As a first year teacher and previous beach
cleanup volunteer, Rodriguez said this was her chance to encourage children to
get involved with their “beautiful environment.”
“At a young age, you can still mold their minds,”
Rodriguez said.
Oliver Salander, 12, a seventh grader at PIJH,
said he came to the cleanup because his social studies teacher also offered to
award extra points to students who participated in the event.
Among the items Salander collected were plastic
bottles, an old rusted can of WD-40 and a broken sandal.
The young volunteer said he visits the beach
often to surf, boogie board and dig around for objects.
“If there’s too much trash, it will blow into the
water, and I won’t be able to surf,” Salander said. “Animals like sea turtles
might choke on it.”
Although this was his first cleanup, Salander
said he would like to participate in future efforts.
“[The cleanup] was fun because I got to hang out
with my friends and cleaned up too,” Salander said.
Latasha Lewis traveled nine hours to participate
in the cleanup.
Lewis and seven other student government members
at Texas State Technical College in Waco have “made it a ritual” to participate
in beach cleanups, she said.
Lewis said helping clean the beach is a great
way, especially for younger kids, to get a start with their involvement in
community service.
There were 800 volunteers registered before the
cleanup, Vela said.
Half-way through the event, there were about
1,500 people signed up at the three Cameron County cleanup sites that included
Boca Chica Beach, Isla Blanca Park and Andy Bowie Park, Vela added.

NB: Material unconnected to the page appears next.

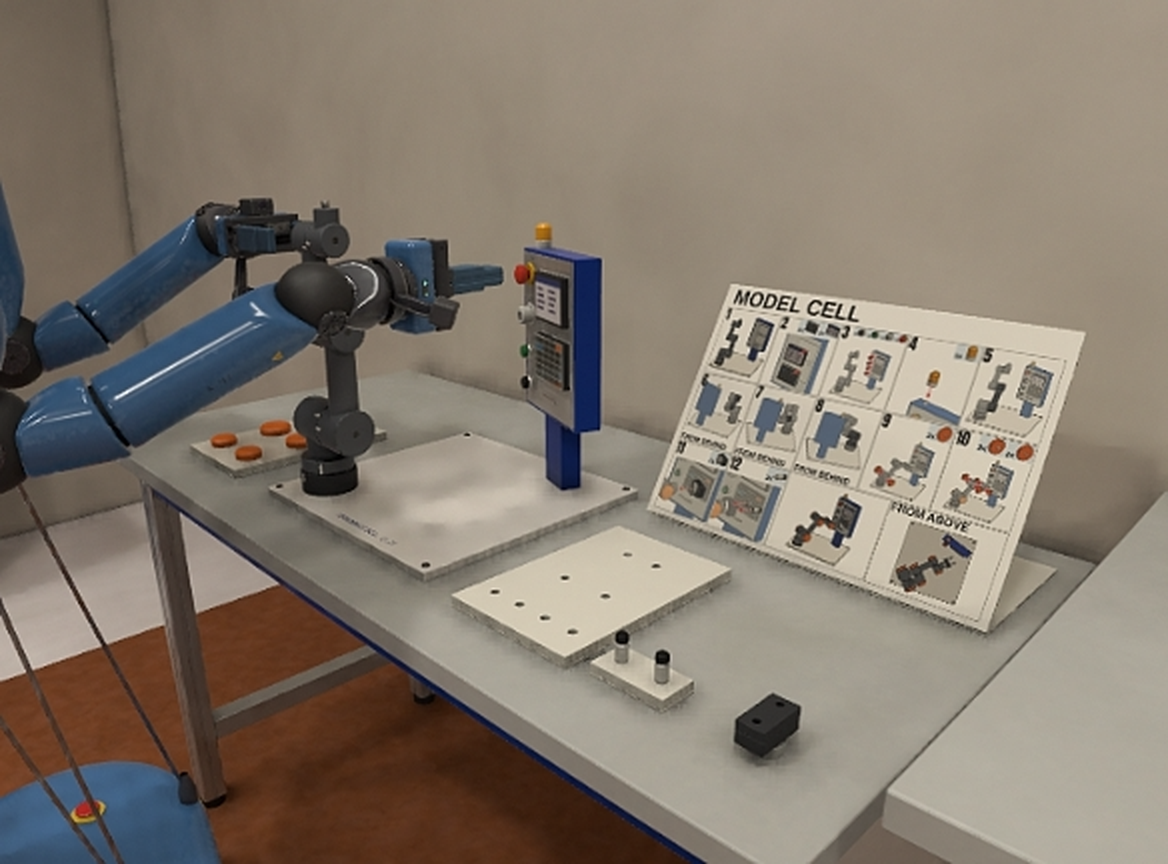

Volunteers were treated for their efforts with
hot dogs, soft drinks, chips and water thanks to the many local and Valley
sponsors who donated items for the event.
Some of the sponsors were Wal-Mart Super Centers,
H-E-B, Coca-Cola, Lopez A&V Supermarkets, Target, Academy, Blue Marlin
Supermarket, Dolphin Cove, Mata’s Meat Market and others.
The Texas GLO sponsors three statewide beach
cleanups each year-one in the winter, spring and fall.